In https://en.wikipedia.org/wiki/Fractal_geometry, The generalized Hurst exponent was denoted by https://en.wikipedia.org/wiki/H_(disambiguation) or Hq in honor of both Harold Edwin Hurst and https://en.wikipedia.org/wiki/Otto_Ludwig_Holder (1859--1937) by https://en.wikipedia.org/wiki/Benoît_Mandelbrot (1924--2010). Https://en.wikipedia.org/wiki/Hurst_...nt#cite_note-3 H is directly related to https://en.wikipedia.org/wiki/Fractal_dimension, D, and is a measure of a data collection' wild or mild randomness. Https://en.wikipedia.org/wiki/Hurst_...nt#cite_note-4
The Hurst exponent is popularly called the index of addiction or index of long-range dependence. It quantifies the relative trend of a time series to cluster in a way or to regress closely to the expression.
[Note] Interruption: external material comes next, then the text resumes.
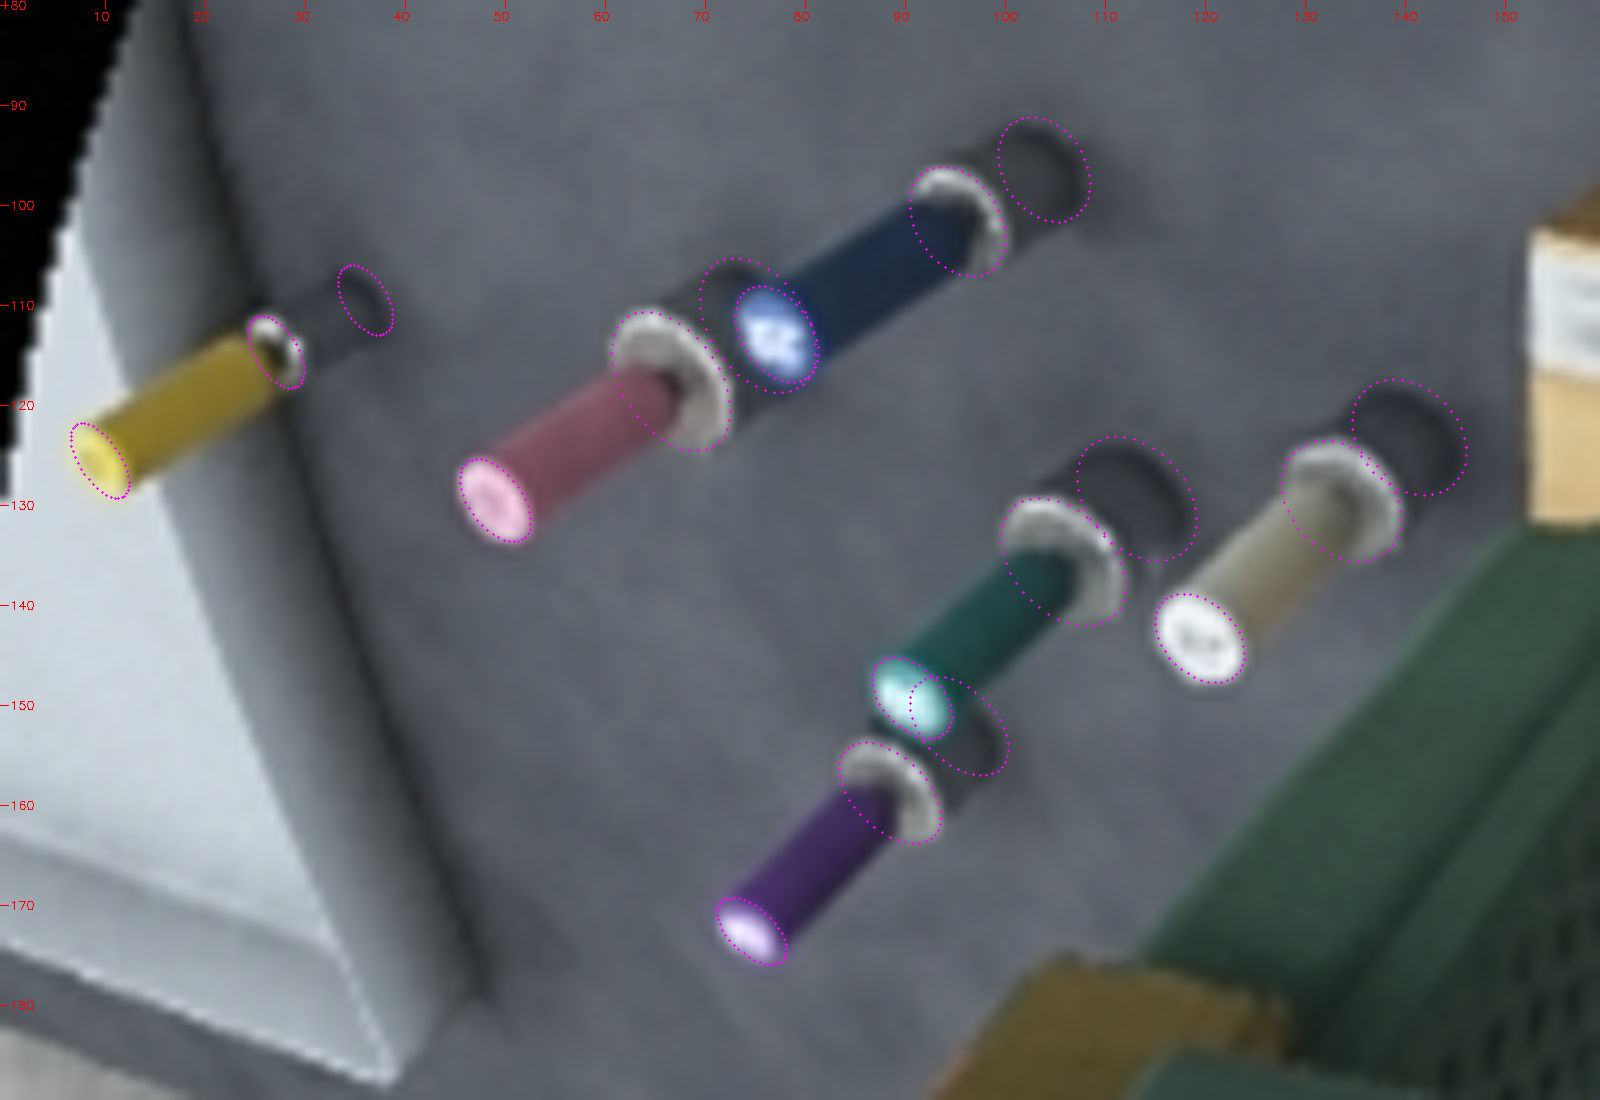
Https://en.wikipedia.org/wiki/Hurst_...nt#cite_note-5 A value H in the range 0.5--1 indies a time string with long-term positive autocorrelation, meaning that a high value in the show will probably be followed by another high value and the values a very long time into the future will also tend to be high. A value in the range 0 -- 0.5 indies a time show with long-term shifting between low and high values in adjacent pairs, meaning that a single high value will probably be followed by a low value and the value then will tend to be higher, with this inclination to switch between low and high values lasting quite a while later on. A value of H=0.5 can indie a completely uncorrelated show, but in fact it is the value applicable to series where the autocorrelations at little time lags could be negative or positive but where the absolute values of the autocorrelations decay exponentially rapidly to zero. This compared to the typically https://en.wikipedia.org/wiki/Power_law rust for the 0.5 lt; H lt; 1 and 0 lt; H lt; 0.5 instances. --wikipedia

now we can assess the Runs Test for randomness


gt; runs.test(x,plot=TRUE)
Runs Test
data: x
statistic = 2.1203, runs = 2163, n1 = 2080, n2 = 2107, n = 4187, p-value =
0.03398
alternative theory: nonrandomness

gt; runs.test(rnorm(4227))
Runs Test
data: rnorm(4227)
statistic = 1.3846, runs = 2159, n1 = 2113, n2 = 2113, n = 4226, p-value =
0.1662
alternative theory: nonrandomness

since you can observe the P-value about the data x =eur/usd seems be contrary to the hypothesis of randomness

to complete my opinion, I assert that with the statistical instruments at our disposal it is quite tough to inform the Eurusd data from a Random normally distributed data, so T/A alone would be similarly hard to differentiate from a brownian motion monte carlo simulation and the real market. I assert you cannot profit from T/A alone the allegations of profiting are likely to be false.